On one hand, it seemed intended to communicate to the public that the administration will do whatever it needs to do to bring home wrongfully detained Americans.

But such a public overture also risks weakening the administration's negotiating hand to the extent it makes the U.S. look overly desperate for a deal, or signals to other countries that it is willing to meet potentially unreasonable demands.

SO WILL THE DEAL TAKE PLACE?

It's hard to say, but the contact between Blinken and Lavrov does suggest more progress than has been made before. It also reinforces the idea that the two countries are willing to maintain communication despite extraordinary tensions related to Moscow's invasion of Ukraine.

Griner is the most prominent American detained by a foreign country. She is a two-time Olympic gold medalist detained since February when police said they found vape cartridges containing cannabis oil in her luggage at an airport in Moscow. And though some Republicans including former President Donald Trump have expressed opposition to a deal, the conviction and sentence will only ramp up pressure on the administration to reach an agreement that can get her out soon.

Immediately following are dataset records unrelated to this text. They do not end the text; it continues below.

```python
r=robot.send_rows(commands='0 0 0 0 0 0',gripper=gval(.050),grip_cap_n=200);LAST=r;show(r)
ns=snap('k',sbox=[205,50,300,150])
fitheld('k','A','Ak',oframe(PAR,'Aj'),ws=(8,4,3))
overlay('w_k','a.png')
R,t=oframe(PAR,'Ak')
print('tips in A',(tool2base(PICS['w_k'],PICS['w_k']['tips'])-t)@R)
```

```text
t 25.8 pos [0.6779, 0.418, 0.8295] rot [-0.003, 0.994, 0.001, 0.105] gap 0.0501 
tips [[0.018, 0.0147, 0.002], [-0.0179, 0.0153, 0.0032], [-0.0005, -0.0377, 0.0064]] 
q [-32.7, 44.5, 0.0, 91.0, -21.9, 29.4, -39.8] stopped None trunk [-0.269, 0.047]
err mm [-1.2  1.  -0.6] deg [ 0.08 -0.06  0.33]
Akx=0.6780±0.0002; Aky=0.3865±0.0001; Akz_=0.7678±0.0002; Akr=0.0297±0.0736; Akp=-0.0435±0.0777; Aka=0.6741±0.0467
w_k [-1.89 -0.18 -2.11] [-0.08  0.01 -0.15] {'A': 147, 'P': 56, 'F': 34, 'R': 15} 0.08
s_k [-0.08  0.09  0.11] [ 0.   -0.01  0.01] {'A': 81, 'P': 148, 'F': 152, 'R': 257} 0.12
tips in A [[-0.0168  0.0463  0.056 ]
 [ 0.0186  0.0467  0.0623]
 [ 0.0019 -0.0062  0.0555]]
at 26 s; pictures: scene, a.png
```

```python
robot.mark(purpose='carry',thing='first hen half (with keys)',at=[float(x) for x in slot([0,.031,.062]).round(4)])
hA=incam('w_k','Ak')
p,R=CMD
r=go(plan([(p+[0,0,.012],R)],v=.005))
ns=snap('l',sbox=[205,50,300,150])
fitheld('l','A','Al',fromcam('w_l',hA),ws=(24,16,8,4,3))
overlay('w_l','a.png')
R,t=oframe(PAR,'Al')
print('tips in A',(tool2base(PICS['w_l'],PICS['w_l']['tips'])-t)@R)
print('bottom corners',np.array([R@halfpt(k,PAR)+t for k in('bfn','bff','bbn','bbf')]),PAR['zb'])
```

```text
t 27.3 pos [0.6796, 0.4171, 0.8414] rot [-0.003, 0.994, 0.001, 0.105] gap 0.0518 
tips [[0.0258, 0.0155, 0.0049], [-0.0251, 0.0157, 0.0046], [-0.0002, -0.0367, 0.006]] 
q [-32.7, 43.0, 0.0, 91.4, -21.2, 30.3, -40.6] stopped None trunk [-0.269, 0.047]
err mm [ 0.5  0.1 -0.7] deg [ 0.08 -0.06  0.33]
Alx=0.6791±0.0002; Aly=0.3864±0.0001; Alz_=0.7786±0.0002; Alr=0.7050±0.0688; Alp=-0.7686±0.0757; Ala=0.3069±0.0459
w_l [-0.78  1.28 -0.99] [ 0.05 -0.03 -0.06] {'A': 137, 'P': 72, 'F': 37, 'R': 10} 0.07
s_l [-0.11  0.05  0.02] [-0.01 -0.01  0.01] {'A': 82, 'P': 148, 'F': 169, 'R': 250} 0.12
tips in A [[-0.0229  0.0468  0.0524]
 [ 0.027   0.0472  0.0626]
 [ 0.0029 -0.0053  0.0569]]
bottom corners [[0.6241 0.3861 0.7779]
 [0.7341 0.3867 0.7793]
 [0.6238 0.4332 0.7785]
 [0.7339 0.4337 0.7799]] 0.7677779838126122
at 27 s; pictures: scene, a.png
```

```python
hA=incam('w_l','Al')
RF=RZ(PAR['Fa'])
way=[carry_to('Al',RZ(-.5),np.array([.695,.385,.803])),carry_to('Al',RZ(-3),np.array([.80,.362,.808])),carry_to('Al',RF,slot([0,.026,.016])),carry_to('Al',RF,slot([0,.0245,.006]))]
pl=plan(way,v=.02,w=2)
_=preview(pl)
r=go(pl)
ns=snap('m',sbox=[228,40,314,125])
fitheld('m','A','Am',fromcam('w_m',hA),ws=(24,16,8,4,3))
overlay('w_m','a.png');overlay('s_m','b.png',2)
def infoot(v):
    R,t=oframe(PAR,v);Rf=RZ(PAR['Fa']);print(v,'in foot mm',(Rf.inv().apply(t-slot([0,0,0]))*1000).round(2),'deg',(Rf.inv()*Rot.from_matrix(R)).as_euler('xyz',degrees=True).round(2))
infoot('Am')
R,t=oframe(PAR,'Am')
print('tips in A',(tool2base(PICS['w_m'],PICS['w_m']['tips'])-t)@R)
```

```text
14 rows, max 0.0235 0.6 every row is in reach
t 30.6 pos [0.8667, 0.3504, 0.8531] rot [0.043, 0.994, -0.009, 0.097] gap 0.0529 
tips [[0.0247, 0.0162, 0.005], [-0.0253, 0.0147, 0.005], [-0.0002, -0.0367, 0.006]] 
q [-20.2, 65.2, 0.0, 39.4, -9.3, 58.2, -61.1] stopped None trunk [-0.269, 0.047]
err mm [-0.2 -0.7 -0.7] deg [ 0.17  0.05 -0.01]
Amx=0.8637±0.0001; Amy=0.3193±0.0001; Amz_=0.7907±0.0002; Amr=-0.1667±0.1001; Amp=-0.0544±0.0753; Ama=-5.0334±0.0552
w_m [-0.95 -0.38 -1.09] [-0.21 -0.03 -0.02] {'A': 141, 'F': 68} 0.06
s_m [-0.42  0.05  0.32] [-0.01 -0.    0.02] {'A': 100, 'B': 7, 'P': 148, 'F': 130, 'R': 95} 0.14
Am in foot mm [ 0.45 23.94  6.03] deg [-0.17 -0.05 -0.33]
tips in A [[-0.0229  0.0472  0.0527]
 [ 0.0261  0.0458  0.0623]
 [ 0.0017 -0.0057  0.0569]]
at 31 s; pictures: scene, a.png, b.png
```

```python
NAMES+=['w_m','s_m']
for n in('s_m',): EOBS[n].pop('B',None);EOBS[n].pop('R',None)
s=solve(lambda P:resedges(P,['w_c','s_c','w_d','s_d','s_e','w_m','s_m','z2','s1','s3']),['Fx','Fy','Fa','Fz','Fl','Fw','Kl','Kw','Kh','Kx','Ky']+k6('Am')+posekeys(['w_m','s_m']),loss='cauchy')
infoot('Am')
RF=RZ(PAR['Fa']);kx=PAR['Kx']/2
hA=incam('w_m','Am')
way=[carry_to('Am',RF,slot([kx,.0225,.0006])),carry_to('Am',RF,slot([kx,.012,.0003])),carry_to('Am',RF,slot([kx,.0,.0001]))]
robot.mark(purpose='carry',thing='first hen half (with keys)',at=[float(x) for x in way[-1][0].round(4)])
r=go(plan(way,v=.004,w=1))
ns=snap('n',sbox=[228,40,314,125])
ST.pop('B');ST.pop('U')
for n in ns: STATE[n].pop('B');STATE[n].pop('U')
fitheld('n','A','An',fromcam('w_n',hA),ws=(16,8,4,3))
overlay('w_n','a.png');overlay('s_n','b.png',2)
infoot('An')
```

“Today’s sentencing of Brittney Griner was severe by Russian legal standards and goes to prove what we have known all along, that Brittney is being used as a political pawn,” Lindsay Kagawa Colas, Griner's agent, tweeted Thursday.

She said getting a deal done for Griner and Whelan, a Michigan corporate security executive imprisoned on an espionage conviction he and his family says is baseless, may be difficult but it is “urgent” and the “right thing to do.” The U.S. government also regards Whelan as wrongfully convicted.

For their part, Russian authorities have suggested that they regard a conviction as basically a prerequisite for a prisoner swap.

On Thursday, President Joe Biden again urged Russia to release Griner immediately.

“My administration will continue to work tirelessly and pursue every possible avenue to bring Brittney and Paul Whelan home safely as soon as possible,” he said in a statement.